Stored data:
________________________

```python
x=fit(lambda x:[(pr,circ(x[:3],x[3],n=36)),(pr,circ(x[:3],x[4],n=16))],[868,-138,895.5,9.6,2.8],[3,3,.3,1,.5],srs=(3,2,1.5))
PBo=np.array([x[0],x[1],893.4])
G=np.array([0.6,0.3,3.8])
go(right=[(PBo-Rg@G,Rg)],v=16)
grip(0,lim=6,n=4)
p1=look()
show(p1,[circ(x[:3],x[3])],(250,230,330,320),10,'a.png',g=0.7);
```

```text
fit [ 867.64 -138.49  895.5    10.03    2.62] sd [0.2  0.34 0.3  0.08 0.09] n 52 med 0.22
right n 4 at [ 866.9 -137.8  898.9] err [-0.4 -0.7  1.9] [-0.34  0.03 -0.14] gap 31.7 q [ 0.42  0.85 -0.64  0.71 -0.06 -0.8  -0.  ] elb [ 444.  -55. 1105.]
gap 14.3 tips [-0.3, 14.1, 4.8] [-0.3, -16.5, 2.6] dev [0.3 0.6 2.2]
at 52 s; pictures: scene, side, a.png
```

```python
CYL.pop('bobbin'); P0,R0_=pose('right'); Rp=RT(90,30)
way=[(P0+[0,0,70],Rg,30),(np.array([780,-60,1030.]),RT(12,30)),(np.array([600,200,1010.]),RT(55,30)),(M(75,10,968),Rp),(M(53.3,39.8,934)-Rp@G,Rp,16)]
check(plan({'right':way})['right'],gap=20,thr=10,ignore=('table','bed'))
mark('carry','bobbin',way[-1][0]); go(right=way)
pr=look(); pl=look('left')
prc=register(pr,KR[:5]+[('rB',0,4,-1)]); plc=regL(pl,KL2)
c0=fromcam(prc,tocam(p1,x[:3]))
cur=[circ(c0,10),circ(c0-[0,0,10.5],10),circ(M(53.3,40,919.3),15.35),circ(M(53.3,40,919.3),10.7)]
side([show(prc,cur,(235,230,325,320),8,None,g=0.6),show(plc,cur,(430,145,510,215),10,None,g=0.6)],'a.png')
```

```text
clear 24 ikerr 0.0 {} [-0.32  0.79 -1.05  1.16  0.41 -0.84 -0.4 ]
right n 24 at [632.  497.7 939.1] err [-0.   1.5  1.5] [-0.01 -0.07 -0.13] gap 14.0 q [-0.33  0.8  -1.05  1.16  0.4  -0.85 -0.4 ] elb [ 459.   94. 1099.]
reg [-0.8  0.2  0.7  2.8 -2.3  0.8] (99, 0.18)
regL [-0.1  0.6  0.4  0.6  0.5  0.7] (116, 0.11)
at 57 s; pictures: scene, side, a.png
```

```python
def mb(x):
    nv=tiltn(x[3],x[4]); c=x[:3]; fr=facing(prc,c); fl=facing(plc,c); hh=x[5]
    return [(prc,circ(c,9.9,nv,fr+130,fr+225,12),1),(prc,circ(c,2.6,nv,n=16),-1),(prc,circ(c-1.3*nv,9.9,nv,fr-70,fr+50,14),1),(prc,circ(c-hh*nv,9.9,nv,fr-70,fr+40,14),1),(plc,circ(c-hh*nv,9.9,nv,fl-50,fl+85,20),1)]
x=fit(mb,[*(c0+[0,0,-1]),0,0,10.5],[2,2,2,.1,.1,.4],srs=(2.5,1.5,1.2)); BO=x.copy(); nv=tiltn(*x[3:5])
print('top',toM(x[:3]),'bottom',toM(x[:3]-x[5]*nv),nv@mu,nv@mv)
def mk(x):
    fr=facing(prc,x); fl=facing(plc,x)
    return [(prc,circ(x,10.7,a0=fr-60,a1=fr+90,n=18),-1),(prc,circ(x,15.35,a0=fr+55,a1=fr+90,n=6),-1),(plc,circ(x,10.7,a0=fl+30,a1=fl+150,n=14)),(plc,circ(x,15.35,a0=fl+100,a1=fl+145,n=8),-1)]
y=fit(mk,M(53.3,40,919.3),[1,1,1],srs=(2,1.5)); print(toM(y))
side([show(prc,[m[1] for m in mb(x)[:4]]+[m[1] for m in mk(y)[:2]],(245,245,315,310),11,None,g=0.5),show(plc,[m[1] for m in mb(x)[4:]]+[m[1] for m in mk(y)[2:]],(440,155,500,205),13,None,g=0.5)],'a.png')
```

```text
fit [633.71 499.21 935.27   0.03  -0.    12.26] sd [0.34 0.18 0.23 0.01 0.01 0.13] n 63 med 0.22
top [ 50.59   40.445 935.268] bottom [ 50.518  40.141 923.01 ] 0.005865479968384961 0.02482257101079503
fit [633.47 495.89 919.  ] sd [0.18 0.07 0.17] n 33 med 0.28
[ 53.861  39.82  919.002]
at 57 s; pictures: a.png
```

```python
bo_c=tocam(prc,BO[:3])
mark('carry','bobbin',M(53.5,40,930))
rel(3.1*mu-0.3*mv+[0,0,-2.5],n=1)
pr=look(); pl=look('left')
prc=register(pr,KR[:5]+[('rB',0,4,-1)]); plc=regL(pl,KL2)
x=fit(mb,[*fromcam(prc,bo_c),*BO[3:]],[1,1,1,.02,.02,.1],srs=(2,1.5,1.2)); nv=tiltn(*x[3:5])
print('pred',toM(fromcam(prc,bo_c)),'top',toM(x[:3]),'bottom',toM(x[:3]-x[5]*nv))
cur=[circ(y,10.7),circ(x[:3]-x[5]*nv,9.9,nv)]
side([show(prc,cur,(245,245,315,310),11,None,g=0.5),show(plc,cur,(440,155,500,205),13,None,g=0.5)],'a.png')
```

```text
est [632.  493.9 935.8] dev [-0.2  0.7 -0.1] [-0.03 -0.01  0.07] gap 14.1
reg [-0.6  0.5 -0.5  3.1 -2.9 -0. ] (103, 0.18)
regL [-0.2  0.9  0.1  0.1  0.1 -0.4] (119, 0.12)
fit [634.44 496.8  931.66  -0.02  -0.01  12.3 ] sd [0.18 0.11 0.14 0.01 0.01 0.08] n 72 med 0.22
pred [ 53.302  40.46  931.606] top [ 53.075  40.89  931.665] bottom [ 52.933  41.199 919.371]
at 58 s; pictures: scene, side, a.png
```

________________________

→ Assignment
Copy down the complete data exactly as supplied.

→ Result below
```python
x=fit(lambda x:[(pr,circ(x[:3],x[3],n=36)),(pr,circ(x[:3],x[4],n=16))],[868,-138,895.5,9.6,2.8],[3,3,.3,1,.5],srs=(3,2,1.5))
PBo=np.array([x[0],x[1],893.4])
G=np.array([0.6,0.3,3.8])
go(right=[(PBo-Rg@G,Rg)],v=16)
grip(0,lim=6,n=4)
p1=look()
show(p1,[circ(x[:3],x[3])],(250,230,330,320),10,'a.png',g=0.7);
```

```text
fit [ 867.64 -138.49  895.5    10.03    2.62] sd [0.2  0.34 0.3  0.08 0.09] n 52 med 0.22
right n 4 at [ 866.9 -137.8  898.9] err [-0.4 -0.7  1.9] [-0.34  0.03 -0.14] gap 31.7 q [ 0.42  0.85 -0.64  0.71 -0.06 -0.8  -0.  ] elb [ 444.  -55. 1105.]
gap 14.3 tips [-0.3, 14.1, 4.8] [-0.3, -16.5, 2.6] dev [0.3 0.6 2.2]
at 52 s; pictures: scene, side, a.png
```

```python
CYL.pop('bobbin'); P0,R0_=pose('right'); Rp=RT(90,30)
way=[(P0+[0,0,70],Rg,30),(np.array([780,-60,1030.]),RT(12,30)),(np.array([600,200,1010.]),RT(55,30)),(M(75,10,968),Rp),(M(53.3,39.8,934)-Rp@G,Rp,16)]
check(plan({'right':way})['right'],gap=20,thr=10,ignore=('table','bed'))
mark('carry','bobbin',way[-1][0]); go(right=way)
pr=look(); pl=look('left')
prc=register(pr,KR[:5]+[('rB',0,4,-1)]); plc=regL(pl,KL2)
c0=fromcam(prc,tocam(p1,x[:3]))
cur=[circ(c0,10),circ(c0-[0,0,10.5],10),circ(M(53.3,40,919.3),15.35),circ(M(53.3,40,919.3),10.7)]
side([show(prc,cur,(235,230,325,320),8,None,g=0.6),show(plc,cur,(430,145,510,215),10,None,g=0.6)],'a.png')
```

```text
clear 24 ikerr 0.0 {} [-0.32  0.79 -1.05  1.16  0.41 -0.84 -0.4 ]
right n 24 at [632.  497.7 939.1] err [-0.   1.5  1.5] [-0.01 -0.07 -0.13] gap 14.0 q [-0.33  0.8  -1.05  1.16  0.4  -0.85 -0.4 ] elb [ 459.   94. 1099.]
reg [-0.8  0.2  0.7  2.8 -2.3  0.8] (99, 0.18)
regL [-0.1  0.6  0.4  0.6  0.5  0.7] (116, 0.11)
at 57 s; pictures: scene, side, a.png
```

```python
def mb(x):
    nv=tiltn(x[3],x[4]); c=x[:3]; fr=facing(prc,c); fl=facing(plc,c); hh=x[5]
    return [(prc,circ(c,9.9,nv,fr+130,fr+225,12),1),(prc,circ(c,2.6,nv,n=16),-1),(prc,circ(c-1.3*nv,9.9,nv,fr-70,fr+50,14),1),(prc,circ(c-hh*nv,9.9,nv,fr-70,fr+40,14),1),(plc,circ(c-hh*nv,9.9,nv,fl-50,fl+85,20),1)]
x=fit(mb,[*(c0+[0,0,-1]),0,0,10.5],[2,2,2,.1,.1,.4],srs=(2.5,1.5,1.2)); BO=x.copy(); nv=tiltn(*x[3:5])
print('top',toM(x[:3]),'bottom',toM(x[:3]-x[5]*nv),nv@mu,nv@mv)
def mk(x):
    fr=facing(prc,x); fl=facing(plc,x)
    return [(prc,circ(x,10.7,a0=fr-60,a1=fr+90,n=18),-1),(prc,circ(x,15.35,a0=fr+55,a1=fr+90,n=6),-1),(plc,circ(x,10.7,a0=fl+30,a1=fl+150,n=14)),(plc,circ(x,15.35,a0=fl+100,a1=fl+145,n=8),-1)]
y=fit(mk,M(53.3,40,919.3),[1,1,1],srs=(2,1.5)); print(toM(y))
side([show(prc,[m[1] for m in mb(x)[:4]]+[m[1] for m in mk(y)[:2]],(245,245,315,310),11,None,g=0.5),show(plc,[m[1] for m in mb(x)[4:]]+[m[1] for m in mk(y)[2:]],(440,155,500,205),13,None,g=0.5)],'a.png')
```

```text
fit [633.71 499.21 935.27   0.03  -0.    12.26] sd [0.34 0.18 0.23 0.01 0.01 0.13] n 63 med 0.22
top [ 50.59   40.445 935.268] bottom [ 50.518  40.141 923.01 ] 0.005865479968384961 0.02482257101079503
fit [633.47 495.89 919.  ] sd [0.18 0.07 0.17] n 33 med 0.28
[ 53.861  39.82  919.002]
at 57 s; pictures: a.png
```

```python
bo_c=tocam(prc,BO[:3])
mark('carry','bobbin',M(53.5,40,930))
rel(3.1*mu-0.3*mv+[0,0,-2.5],n=1)
pr=look(); pl=look('left')
prc=register(pr,KR[:5]+[('rB',0,4,-1)]); plc=regL(pl,KL2)
x=fit(mb,[*fromcam(prc,bo_c),*BO[3:]],[1,1,1,.02,.02,.1],srs=(2,1.5,1.2)); nv=tiltn(*x[3:5])
print('pred',toM(fromcam(prc,bo_c)),'top',toM(x[:3]),'bottom',toM(x[:3]-x[5]*nv))
cur=[circ(y,10.7),circ(x[:3]-x[5]*nv,9.9,nv)]
side([show(prc,cur,(245,245,315,310),11,None,g=0.5),show(plc,cur,(440,155,500,205),13,None,g=0.5)],'a.png')
```

```text
est [632.  493.9 935.8] dev [-0.2  0.7 -0.1] [-0.03 -0.01  0.07] gap 14.1
reg [-0.6  0.5 -0.5  3.1 -2.9 -0. ] (103, 0.18)
regL [-0.2  0.9  0.1  0.1  0.1 -0.4] (119, 0.12)
fit [634.44 496.8  931.66  -0.02  -0.01  12.3 ] sd [0.18 0.11 0.14 0.01 0.01 0.08] n 72 med 0.22
pred [ 53.302  40.46  931.606] top [ 53.075  40.89  931.665] bottom [ 52.933  41.199 919.371]
at 58 s; pictures: scene, side, a.png
```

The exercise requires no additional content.